И, чувствуя на себе ее тонкие, гибкие пальцы, теперь он мог лишь вспоминать, какой бывала она во время чистых их свиданий, прерываемых его отъездами в Рим и Венецию. Давно, в самом начале, когда принявшая постриг девица подвергалась тяжелейшему искушению, он до безумия упивался ее чарующей молодостью; однако всерьез задумываться над ее двусмысленными замечаниями он стал много позже. Теперь же, обессиленный, он вел борьбу за то, чтобы удержать ее при себе. О если б начало было иным! Он взял бы ее, как брал других женщин в своем путешествии по жизни, и скоро б оставил, однако получилось так, что эта авантюра на исходе его дней превратилась в вечную якорную стоянку в пустынном порту у пирса ледяной старости. Он попытался представить себе невинную послушницу, какой та была на пороге службы в архиепископском дворце, однако искушенная аббатиса, стоявшая сейчас рядом, отогнала бледное видение – робкой, неловкой, потрясенной своей горькой долей монашки, которая вступала в жизнь, бушевавшую за монастырскими стенами, теперь не существовало.
– Тогда ты была другой!
– Тогда?
– Да, доверчивой и прекрасной.

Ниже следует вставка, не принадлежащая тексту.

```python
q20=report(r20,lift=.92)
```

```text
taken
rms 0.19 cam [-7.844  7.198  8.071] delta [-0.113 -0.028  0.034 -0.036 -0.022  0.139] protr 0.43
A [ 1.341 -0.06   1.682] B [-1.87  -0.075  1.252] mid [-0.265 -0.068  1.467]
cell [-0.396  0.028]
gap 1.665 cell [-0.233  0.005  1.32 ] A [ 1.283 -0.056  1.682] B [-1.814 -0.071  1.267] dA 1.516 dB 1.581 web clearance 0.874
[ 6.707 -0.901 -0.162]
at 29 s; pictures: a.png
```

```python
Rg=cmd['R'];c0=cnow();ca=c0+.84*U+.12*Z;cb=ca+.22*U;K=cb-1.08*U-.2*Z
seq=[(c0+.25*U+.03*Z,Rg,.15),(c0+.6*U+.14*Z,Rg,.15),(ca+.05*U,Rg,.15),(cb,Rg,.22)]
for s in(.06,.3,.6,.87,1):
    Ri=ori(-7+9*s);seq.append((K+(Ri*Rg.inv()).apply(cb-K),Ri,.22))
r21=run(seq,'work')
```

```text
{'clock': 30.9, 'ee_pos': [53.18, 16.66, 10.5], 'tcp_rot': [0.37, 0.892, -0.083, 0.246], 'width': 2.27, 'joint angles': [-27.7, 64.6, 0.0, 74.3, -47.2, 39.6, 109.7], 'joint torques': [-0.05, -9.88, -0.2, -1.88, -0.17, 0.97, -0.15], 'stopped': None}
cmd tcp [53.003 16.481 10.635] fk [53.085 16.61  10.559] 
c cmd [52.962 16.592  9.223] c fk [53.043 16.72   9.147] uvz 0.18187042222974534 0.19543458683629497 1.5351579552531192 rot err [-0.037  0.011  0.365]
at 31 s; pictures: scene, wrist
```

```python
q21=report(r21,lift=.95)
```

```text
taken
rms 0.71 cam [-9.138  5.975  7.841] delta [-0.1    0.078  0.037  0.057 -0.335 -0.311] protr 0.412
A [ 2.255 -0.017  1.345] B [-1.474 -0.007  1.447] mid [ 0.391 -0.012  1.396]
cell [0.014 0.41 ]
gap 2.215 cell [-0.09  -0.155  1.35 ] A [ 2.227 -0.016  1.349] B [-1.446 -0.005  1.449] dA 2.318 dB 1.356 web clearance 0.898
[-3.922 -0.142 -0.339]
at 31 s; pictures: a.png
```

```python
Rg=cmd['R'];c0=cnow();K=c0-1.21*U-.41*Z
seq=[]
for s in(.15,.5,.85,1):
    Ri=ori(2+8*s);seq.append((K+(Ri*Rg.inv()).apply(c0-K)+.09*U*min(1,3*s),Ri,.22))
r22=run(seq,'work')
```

К несчастью, наше время так противоречиво, что мы с каждым днем все больше и больше запутываемся сами в себе.
– Ты отступил первым!
Да, с тех пор как благодаря своему маленькому парусу он выплыл па безмерную глубину, он отошел ото всех. Увеличивалось расстояние, отделявшее его от священных стен, а тучи надвигались, и близилась буря. Один, с дрожащей свечкой в руках пробирался он, окутанный черным облаком, откуда сверкали молнии и громыхали раскаты грома. Даже самые мелкие враги на таком расстоянии утратили человеческий облик – оставались лишь злобные инфернальные силы. Молчание было здесь единственным спутником. Необходимо во что бы то ни стало избежать столкновения, выдержать до того момента, когда стая крылатых вестников взлетит с носа его корабля. Тогда никто не сможет ничего с ним поделать; его слово запишут на скрижалях истории.
– Судя по некоторым признакам, Фидес, Священная канцелярия знает о том, что я готовлю.
– И ты удивлен? – Ее дыхание коснулось его шеи. – Ты таинственно запираешься в своей библиотеке и любому, кто подвернется под руку, нашептываешь, что начиняешь порохом бочку и это вдребезги разнесет Рим.
– Ты смеешься?
– Епископ из Бара обвинил тебя перед канцелярией генерала. И князь Ториани…
– Откуда ты знаешь?
– Слышала от иезуита. Для чего, как ты думаешь, едет к тебе панский легат?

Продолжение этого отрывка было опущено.